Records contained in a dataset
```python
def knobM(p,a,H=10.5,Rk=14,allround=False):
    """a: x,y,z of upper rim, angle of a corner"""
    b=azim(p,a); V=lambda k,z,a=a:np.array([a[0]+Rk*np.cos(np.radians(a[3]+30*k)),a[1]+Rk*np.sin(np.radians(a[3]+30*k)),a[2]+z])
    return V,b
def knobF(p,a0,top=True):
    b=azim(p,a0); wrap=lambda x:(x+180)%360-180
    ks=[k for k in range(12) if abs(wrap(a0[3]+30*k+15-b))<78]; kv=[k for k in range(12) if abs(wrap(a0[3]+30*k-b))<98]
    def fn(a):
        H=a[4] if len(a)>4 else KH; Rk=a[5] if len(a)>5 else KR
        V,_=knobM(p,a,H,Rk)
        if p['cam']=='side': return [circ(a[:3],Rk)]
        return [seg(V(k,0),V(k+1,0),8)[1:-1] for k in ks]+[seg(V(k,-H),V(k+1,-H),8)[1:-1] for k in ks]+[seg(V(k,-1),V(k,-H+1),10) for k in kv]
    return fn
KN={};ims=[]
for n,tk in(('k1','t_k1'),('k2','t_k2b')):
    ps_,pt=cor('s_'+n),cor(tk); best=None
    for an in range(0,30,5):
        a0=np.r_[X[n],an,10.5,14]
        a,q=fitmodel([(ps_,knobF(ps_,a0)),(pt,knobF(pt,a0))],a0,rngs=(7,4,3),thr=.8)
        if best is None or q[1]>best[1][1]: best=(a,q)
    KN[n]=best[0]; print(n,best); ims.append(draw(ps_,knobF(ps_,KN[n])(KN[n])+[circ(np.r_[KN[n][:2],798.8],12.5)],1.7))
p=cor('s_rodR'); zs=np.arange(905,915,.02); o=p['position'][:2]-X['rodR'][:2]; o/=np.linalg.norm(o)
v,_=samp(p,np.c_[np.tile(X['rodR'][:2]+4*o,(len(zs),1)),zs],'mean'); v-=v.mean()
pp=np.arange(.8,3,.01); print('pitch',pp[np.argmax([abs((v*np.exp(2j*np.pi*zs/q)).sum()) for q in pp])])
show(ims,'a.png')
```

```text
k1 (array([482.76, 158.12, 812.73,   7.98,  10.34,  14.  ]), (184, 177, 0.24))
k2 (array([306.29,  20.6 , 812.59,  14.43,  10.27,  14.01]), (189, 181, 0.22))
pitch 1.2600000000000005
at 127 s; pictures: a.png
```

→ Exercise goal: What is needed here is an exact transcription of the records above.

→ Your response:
```python
def knobM(p,a,H=10.5,Rk=14,allround=False):
    """a: x,y,z of upper rim, angle of a corner"""
    b=azim(p,a); V=lambda k,z,a=a:np.array([a[0]+Rk*np.cos(np.radians(a[3]+30*k)),a[1]+Rk*np.sin(np.radians(a[3]+30*k)),a[2]+z])
    return V,b
def knobF(p,a0,top=True):
    b=azim(p,a0); wrap=lambda x:(x+180)%360-180
    ks=[k for k in range(12) if abs(wrap(a0[3]+30*k+15-b))<78]; kv=[k for k in range(12) if abs(wrap(a0[3]+30*k-b))<98]
    def fn(a):
        H=a[4] if len(a)>4 else KH; Rk=a[5] if len(a)>5 else KR
        V,_=knobM(p,a,H,Rk)
        if p['cam']=='side': return [circ(a[:3],Rk)]
        return [seg(V(k,0),V(k+1,0),8)[1:-1] for k in ks]+[seg(V(k,-H),V(k+1,-H),8)[1:-1] for k in ks]+[seg(V(k,-1),V(k,-H+1),10) for k in kv]
    return fn
KN={};ims=[]
for n,tk in(('k1','t_k1'),('k2','t_k2b')):
    ps_,pt=cor('s_'+n),cor(tk); best=None
    for an in range(0,30,5):
        a0=np.r_[X[n],an,10.5,14]
        a,q=fitmodel([(ps_,knobF(ps_,a0)),(pt,knobF(pt,a0))],a0,rngs=(7,4,3),thr=.8)
        if best is None or q[1]>best[1][1]: best=(a,q)
    KN[n]=best[0]; print(n,best); ims.append(draw(ps_,knobF(ps_,KN[n])(KN[n])+[circ(np.r_[KN[n][:2],798.8],12.5)],1.7))
p=cor('s_rodR'); zs=np.arange(905,915,.02); o=p['position'][:2]-X['rodR'][:2]; o/=np.linalg.norm(o)
v,_=samp(p,np.c_[np.tile(X['rodR'][:2]+4*o,(len(zs),1)),zs],'mean'); v-=v.mean()
pp=np.arange(.8,3,.01); print('pitch',pp[np.argmax([abs((v*np.exp(2j*np.pi*zs/q)).sum()) for q in pp])])
show(ims,'a.png')
```

```text
k1 (array([482.76, 158.12, 812.73,   7.98,  10.34,  14.  ]), (184, 177, 0.24))
k2 (array([306.29,  20.6 , 812.59,  14.43,  10.27,  14.01]), (189, 181, 0.22))
pitch 1.2600000000000005
at 127 s; pictures: a.png
```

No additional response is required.